The twenty-five years following the issuance of the Flexner report saw some improvements in college requirements and in the quality of training offered; nevertheless, osteopathic institutions did not keep pace with the changes incorporated by the MDs. With respect to preprofessional education, the AOA Board of Trustees in 1920 stipulated that henceforth each school must maintain an entrance standard of no less than a high school diploma or its equivalent to keep its accreditation rating. However, no attempt was immediately made to enforce this provision, and it was not until the early 1930s that all the schools appeared to be fully complying.17 Those in favor of further stringency in entrance requirements were a decided minority. The Los Angeles college established a compulsory one year of preprofessional qualification in 1920, but this was in response to a new California law. Most DOs sided with Dr. George Laughlin, who in 1925 observed, “We make a mistake as a profession when we attempt to ape the medical man in matters of requirements.”18 Laughlin, the founder’s son-in-law and then head of the Kirksville College, argued that the requirement by MD institutions of two years of prior college work was hurting the underprivileged, since they could least afford the cost of additional schooling. As many of these disappointed students came from farms and small towns, the standard had the indirect effect of causing a decline in the percentage of recent MD graduates deciding to locate in sparsely populated areas. Without this qualification, DO schools could meet the needs of the economically disadvantaged student and help alleviate a growing rural physician shortage.19
Whatever the merits of Laughlin’s views, the main reason militating against a further increase in preprofessional requirements was the economic condition of the colleges themselves. Although all of the schools had evolved into nonprofit institutions, the sources of their revenues remained the same.
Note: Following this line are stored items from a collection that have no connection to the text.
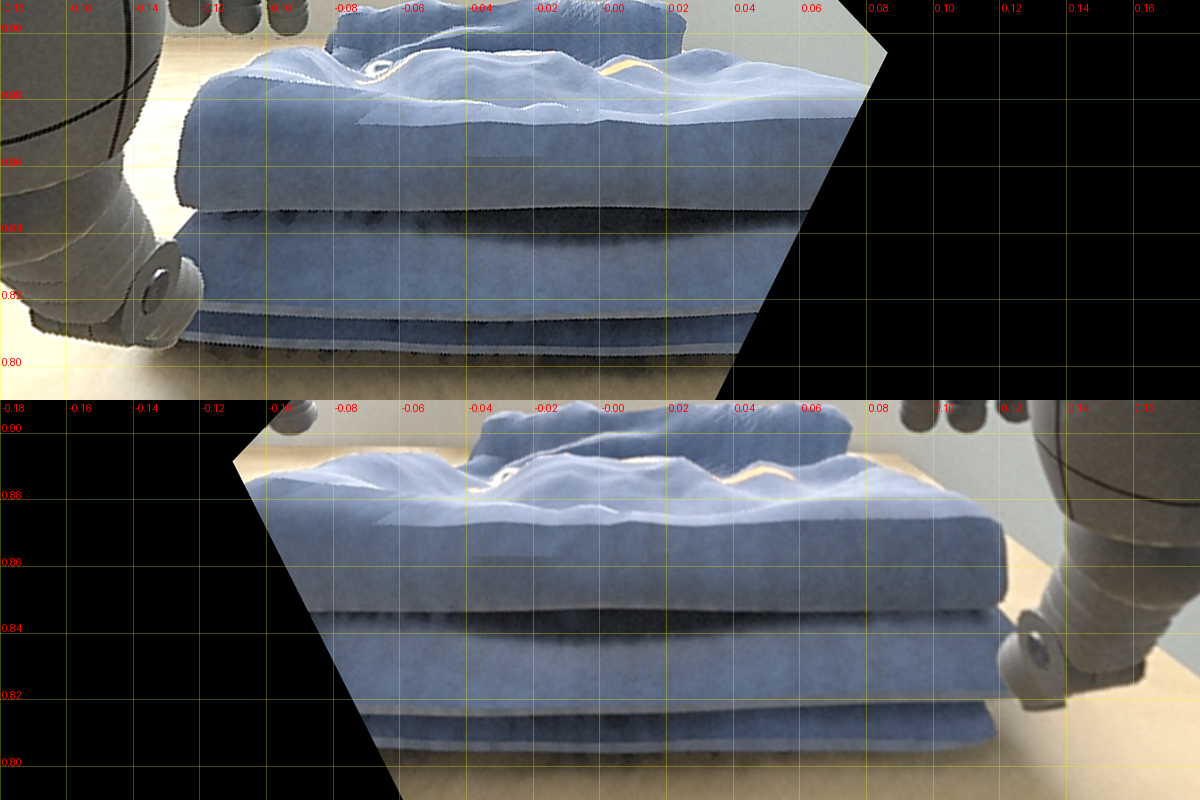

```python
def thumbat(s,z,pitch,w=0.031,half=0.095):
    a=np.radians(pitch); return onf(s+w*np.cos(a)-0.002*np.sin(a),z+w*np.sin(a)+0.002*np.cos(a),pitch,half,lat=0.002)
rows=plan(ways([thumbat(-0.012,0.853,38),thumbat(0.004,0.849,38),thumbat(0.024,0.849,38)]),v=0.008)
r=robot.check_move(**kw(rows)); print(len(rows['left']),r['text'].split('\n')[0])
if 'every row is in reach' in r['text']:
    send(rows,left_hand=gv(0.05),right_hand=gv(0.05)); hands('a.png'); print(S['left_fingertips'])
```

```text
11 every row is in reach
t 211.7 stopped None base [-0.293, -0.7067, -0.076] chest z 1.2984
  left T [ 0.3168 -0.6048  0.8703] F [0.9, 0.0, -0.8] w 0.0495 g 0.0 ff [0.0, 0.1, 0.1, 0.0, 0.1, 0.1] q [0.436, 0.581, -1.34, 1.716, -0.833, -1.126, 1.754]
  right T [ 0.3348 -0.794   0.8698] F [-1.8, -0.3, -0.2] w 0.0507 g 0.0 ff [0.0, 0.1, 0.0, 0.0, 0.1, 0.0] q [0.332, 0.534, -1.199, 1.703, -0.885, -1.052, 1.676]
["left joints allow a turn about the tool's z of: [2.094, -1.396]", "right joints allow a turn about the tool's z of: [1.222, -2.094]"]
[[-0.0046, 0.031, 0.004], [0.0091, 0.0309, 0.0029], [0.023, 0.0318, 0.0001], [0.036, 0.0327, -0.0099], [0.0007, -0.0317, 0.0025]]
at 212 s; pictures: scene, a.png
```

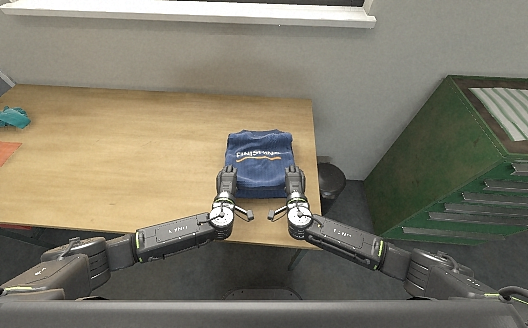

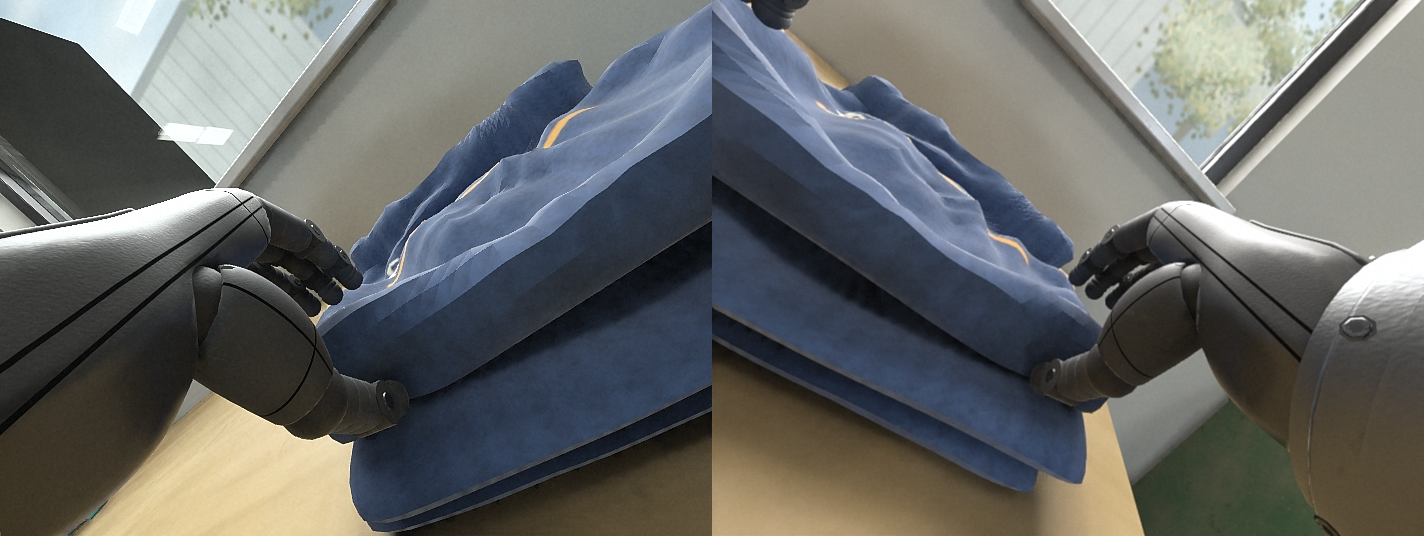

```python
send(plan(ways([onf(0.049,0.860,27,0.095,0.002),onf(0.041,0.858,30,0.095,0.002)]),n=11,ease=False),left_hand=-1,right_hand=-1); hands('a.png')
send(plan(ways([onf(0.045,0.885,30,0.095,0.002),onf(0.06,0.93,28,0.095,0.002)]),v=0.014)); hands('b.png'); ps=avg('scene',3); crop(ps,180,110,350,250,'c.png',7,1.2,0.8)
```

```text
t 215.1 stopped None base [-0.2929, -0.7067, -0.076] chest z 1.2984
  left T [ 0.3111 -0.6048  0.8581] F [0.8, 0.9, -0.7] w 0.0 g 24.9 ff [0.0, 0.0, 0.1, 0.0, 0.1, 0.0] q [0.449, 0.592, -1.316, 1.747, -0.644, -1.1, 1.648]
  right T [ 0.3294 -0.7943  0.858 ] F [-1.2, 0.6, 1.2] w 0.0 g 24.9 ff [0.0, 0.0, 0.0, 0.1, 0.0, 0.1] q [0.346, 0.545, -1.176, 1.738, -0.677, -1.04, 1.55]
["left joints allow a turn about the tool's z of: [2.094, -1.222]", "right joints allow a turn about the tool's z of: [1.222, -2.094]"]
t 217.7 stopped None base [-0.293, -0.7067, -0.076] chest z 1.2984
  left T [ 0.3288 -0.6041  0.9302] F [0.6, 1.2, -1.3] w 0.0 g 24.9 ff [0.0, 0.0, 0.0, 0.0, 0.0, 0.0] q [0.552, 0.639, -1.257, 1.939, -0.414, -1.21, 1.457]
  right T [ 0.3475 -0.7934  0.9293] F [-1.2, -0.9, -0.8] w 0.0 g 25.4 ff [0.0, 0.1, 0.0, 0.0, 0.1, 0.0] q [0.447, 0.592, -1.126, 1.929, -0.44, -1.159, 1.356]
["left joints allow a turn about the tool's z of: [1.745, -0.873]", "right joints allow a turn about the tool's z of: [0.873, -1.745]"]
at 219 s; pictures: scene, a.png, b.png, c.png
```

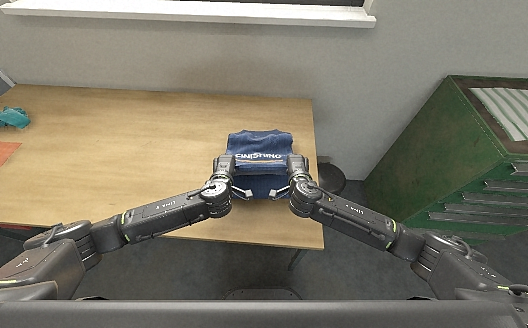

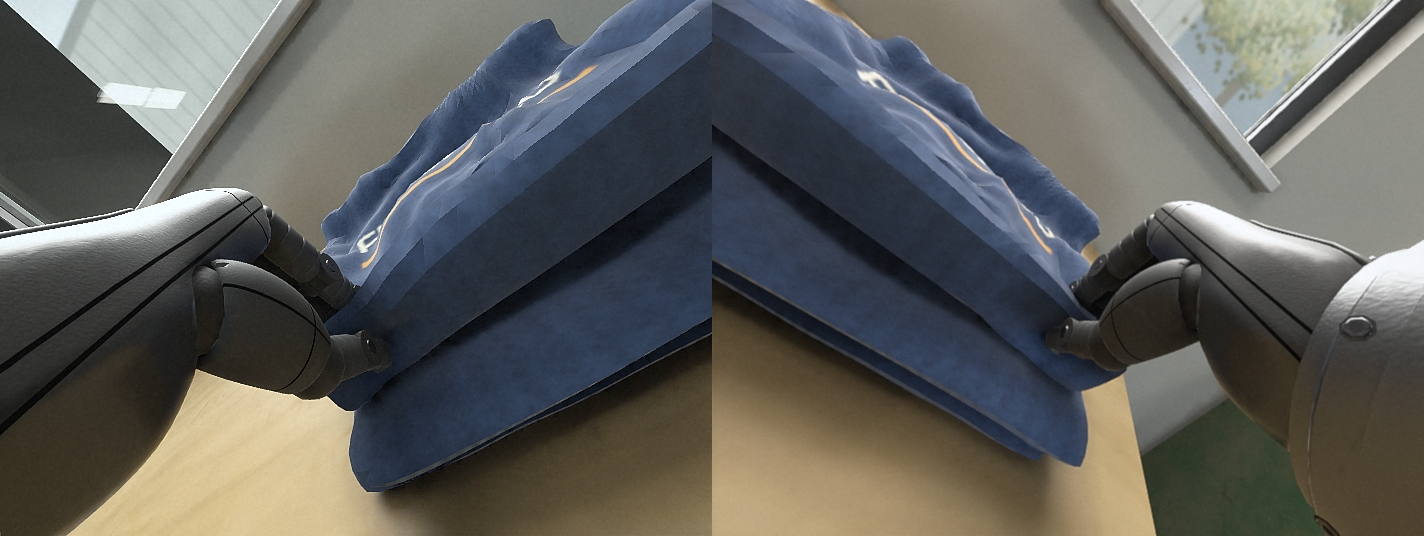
They received no direct tax support, no general university funds, and, in comparison with MD institutions, little outside philanthropy. In 1932 reportedly 92 percent of the gross receipts of all the colleges was secured from tuition fees alone.20 Given this form of financing, the schools’ very survival depended on their ability to obtain a base line of new matriculants each fall. If they set the preprofessional entrance standard at the MDs’ level of two years or more, the osteopathic schools would drastically cut their pool of eligible applicants, and the number of students necessary to meet expenses would very likely not be reached.21
During this era a large percentage of the schools’ annual tuition income was devoted to establishing more permanent facilities. In 1921 the Los Angeles College moved to a new campus, where three large buildings were erected over the next decade. The Kansas City College of Osteopathy and Surgery, founded in 1916, had two homes before finding a suitable location four years later, where it raised five new structures by 1933.22 The Chicago school left the downtown area for the Hyde Park section of the city in 1918, renovating a large four-story working girls’ residence to provide classrooms, laboratory, hospital, and clinic space. The Des Moines College in 1927 relocated from one entire office building to another, while the Kirksville College of Osteopathy and Surgery added a new facility for laboratories and classrooms along with a second hospital. Only the Philadelphia school, which in 1929 established a new campus, costing $1.1 million, was able to finance its plans through private donations.23
The educational program of the schools underwent a number of important changes between 1910 and 1935. The colleges added a mandatory fourth year, introduced a graded curriculum, and integrated the teaching of biological and chemical agents into the course of study. As a result, in its promotional literature the profession could boast that in terms of subjects presented and time devoted to them, MD and DO schools were equivalent. Indeed, on paper osteopathic institutions offered students a few hundred more hours of training than the typical orthodox medical college. However, this was a deceptive figure. Although the length of basic science courses in osteopathic colleges was greatly expanded, the instruction itself continued to be weak.24 By the early 1930s some preclinical teachers were employed on a full time basis, but few of these DOs possessed a graduate degree in the subjects they taught. The new buildings provided more adequate facilities, yet the equipment remained meager, and most laboratories were fitted out with the barest of necessities.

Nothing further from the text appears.